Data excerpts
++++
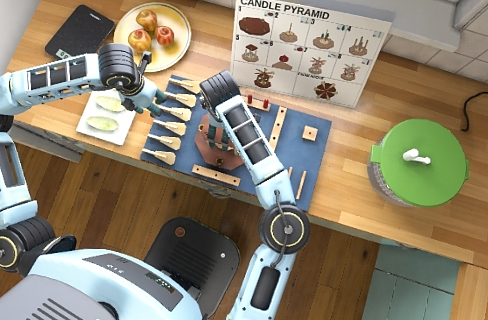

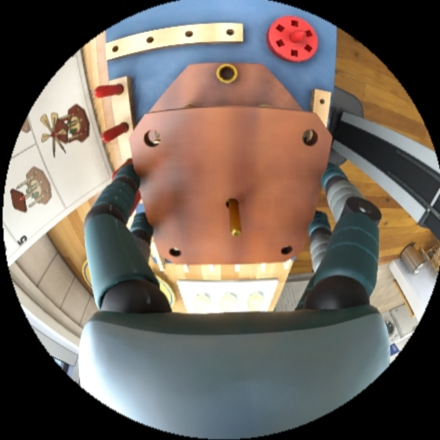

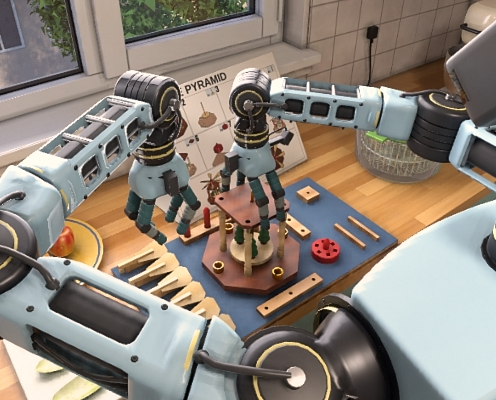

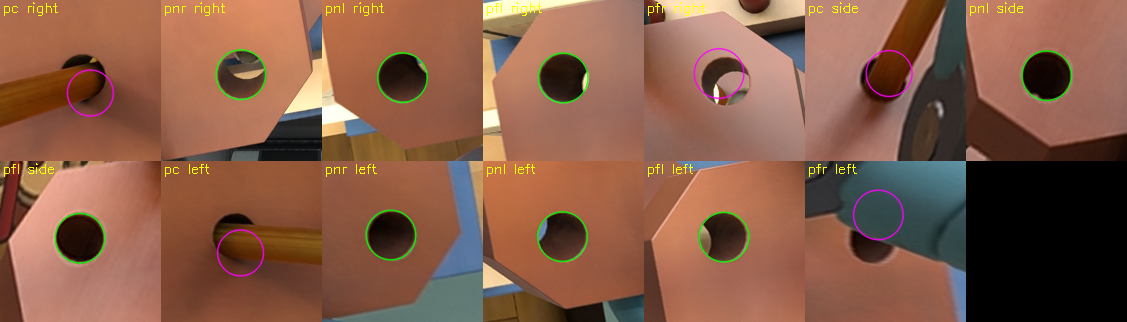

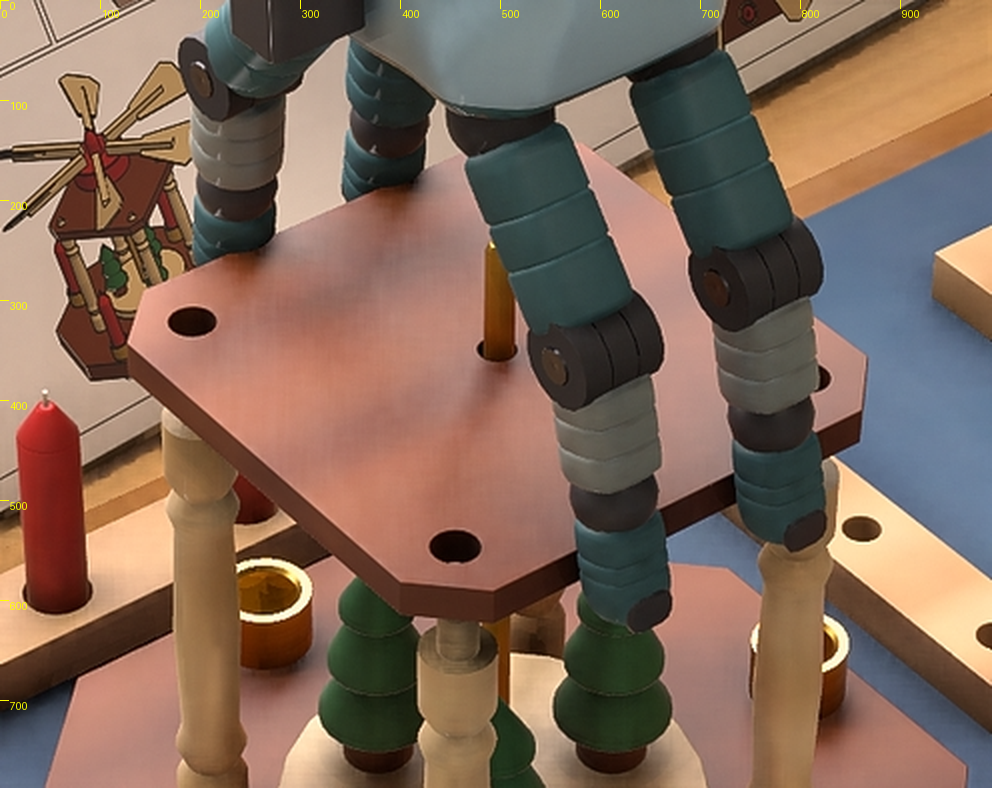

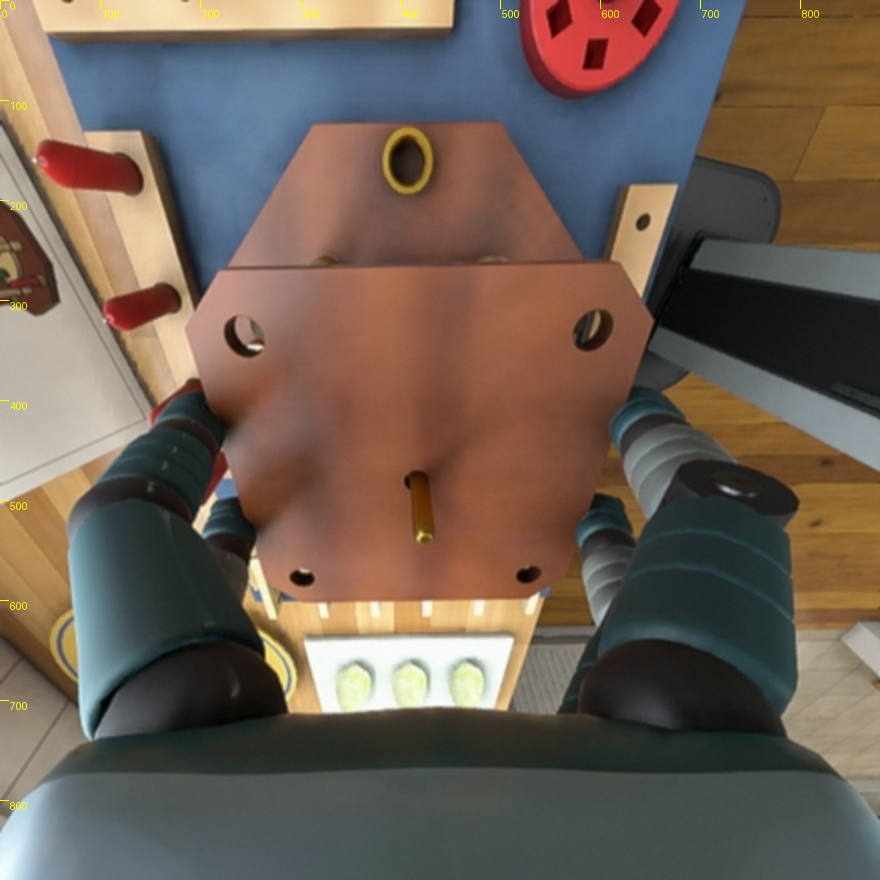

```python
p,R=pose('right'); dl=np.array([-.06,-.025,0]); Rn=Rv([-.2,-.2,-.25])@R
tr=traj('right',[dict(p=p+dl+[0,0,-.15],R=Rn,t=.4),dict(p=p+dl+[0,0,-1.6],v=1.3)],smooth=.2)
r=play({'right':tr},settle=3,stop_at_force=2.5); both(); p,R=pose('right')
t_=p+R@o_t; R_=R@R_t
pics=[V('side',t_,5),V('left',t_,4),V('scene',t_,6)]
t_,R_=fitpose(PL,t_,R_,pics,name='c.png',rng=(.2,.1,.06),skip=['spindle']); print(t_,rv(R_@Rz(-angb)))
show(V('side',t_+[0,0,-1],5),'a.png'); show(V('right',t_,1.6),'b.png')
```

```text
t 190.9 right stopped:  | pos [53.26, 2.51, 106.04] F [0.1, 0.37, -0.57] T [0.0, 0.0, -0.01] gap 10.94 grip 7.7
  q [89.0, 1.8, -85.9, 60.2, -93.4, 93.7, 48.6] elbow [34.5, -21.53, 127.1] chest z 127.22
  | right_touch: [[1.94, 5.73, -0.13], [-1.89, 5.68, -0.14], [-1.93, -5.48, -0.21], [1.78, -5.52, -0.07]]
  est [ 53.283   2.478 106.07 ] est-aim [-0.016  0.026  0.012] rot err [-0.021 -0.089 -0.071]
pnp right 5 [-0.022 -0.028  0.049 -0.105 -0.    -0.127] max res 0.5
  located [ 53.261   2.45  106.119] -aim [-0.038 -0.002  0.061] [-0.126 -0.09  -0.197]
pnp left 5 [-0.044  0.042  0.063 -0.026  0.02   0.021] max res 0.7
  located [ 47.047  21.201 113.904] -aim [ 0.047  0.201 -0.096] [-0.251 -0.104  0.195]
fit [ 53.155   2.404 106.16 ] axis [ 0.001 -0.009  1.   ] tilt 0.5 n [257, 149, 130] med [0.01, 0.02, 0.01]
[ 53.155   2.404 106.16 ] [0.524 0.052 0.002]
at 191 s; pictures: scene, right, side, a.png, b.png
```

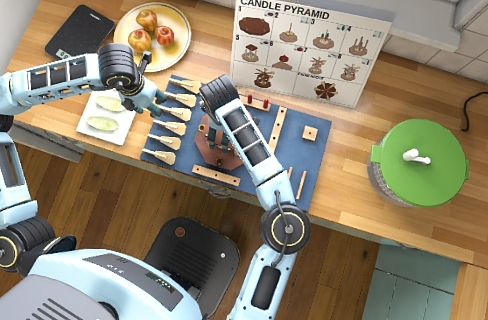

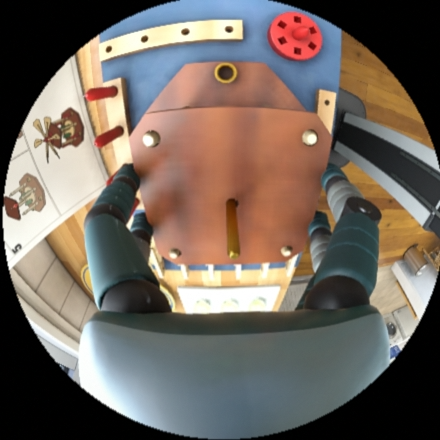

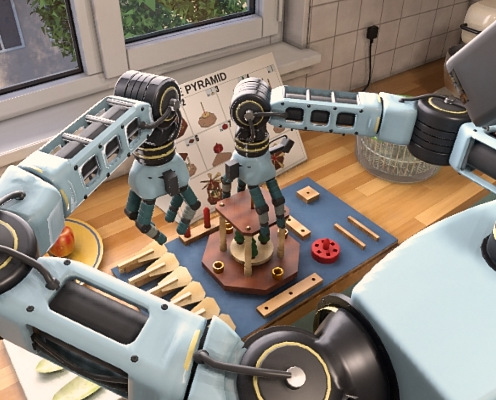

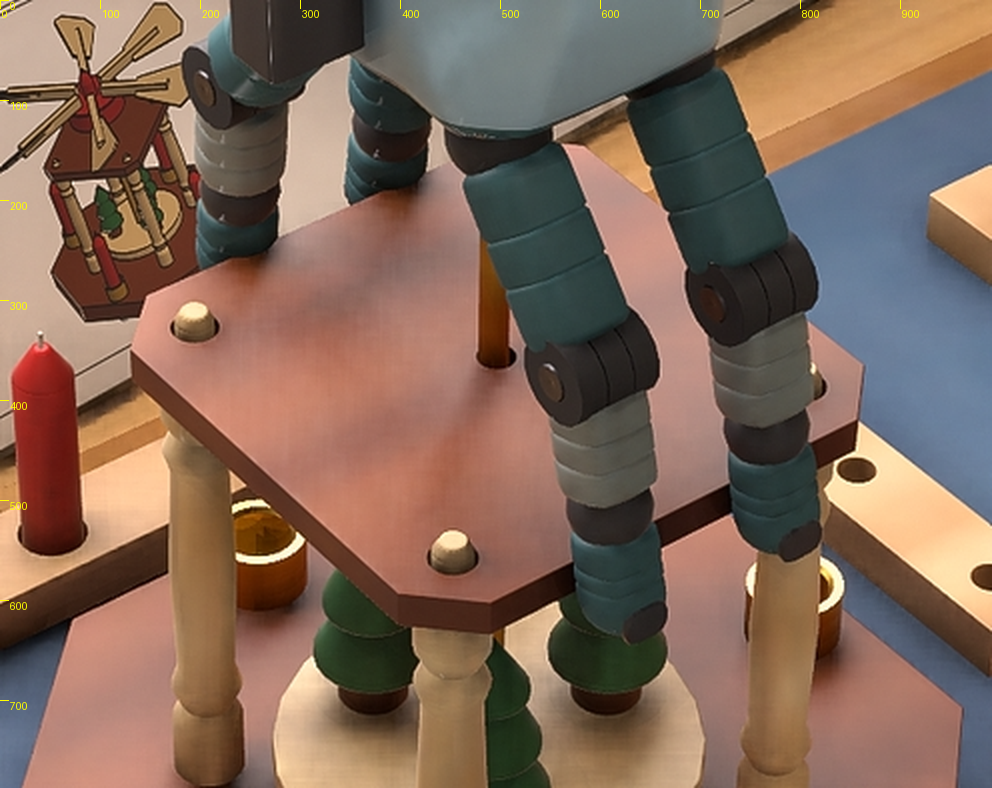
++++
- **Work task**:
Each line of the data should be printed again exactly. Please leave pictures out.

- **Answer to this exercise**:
```python
p,R=pose('right'); dl=np.array([-.06,-.025,0]); Rn=Rv([-.2,-.2,-.25])@R
tr=traj('right',[dict(p=p+dl+[0,0,-.15],R=Rn,t=.4),dict(p=p+dl+[0,0,-1.6],v=1.3)],smooth=.2)
r=play({'right':tr},settle=3,stop_at_force=2.5); both(); p,R=pose('right')
t_=p+R@o_t; R_=R@R_t
pics=[V('side',t_,5),V('left',t_,4),V('scene',t_,6)]
t_,R_=fitpose(PL,t_,R_,pics,name='c.png',rng=(.2,.1,.06),skip=['spindle']); print(t_,rv(R_@Rz(-angb)))
show(V('side',t_+[0,0,-1],5),'a.png'); show(V('right',t_,1.6),'b.png')
```

```text
t 190.9 right stopped:  | pos [53.26, 2.51, 106.04] F [0.1, 0.37, -0.57] T [0.0, 0.0, -0.01] gap 10.94 grip 7.7
  q [89.0, 1.8, -85.9, 60.2, -93.4, 93.7, 48.6] elbow [34.5, -21.53, 127.1] chest z 127.22
  | right_touch: [[1.94, 5.73, -0.13], [-1.89, 5.68, -0.14], [-1.93, -5.48, -0.21], [1.78, -5.52, -0.07]]
  est [ 53.283   2.478 106.07 ] est-aim [-0.016  0.026  0.012] rot err [-0.021 -0.089 -0.071]
pnp right 5 [-0.022 -0.028  0.049 -0.105 -0.    -0.127] max res 0.5
  located [ 53.261   2.45  106.119] -aim [-0.038 -0.002  0.061] [-0.126 -0.09  -0.197]
pnp left 5 [-0.044  0.042  0.063 -0.026  0.02   0.021] max res 0.7
  located [ 47.047  21.201 113.904] -aim [ 0.047  0.201 -0.096] [-0.251 -0.104  0.195]
fit [ 53.155   2.404 106.16 ] axis [ 0.001 -0.009  1.   ] tilt 0.5 n [257, 149, 130] med [0.01, 0.02, 0.01]
[ 53.155   2.404 106.16 ] [0.524 0.052 0.002]
at 191 s; pictures: scene, right, side, a.png, b.png
```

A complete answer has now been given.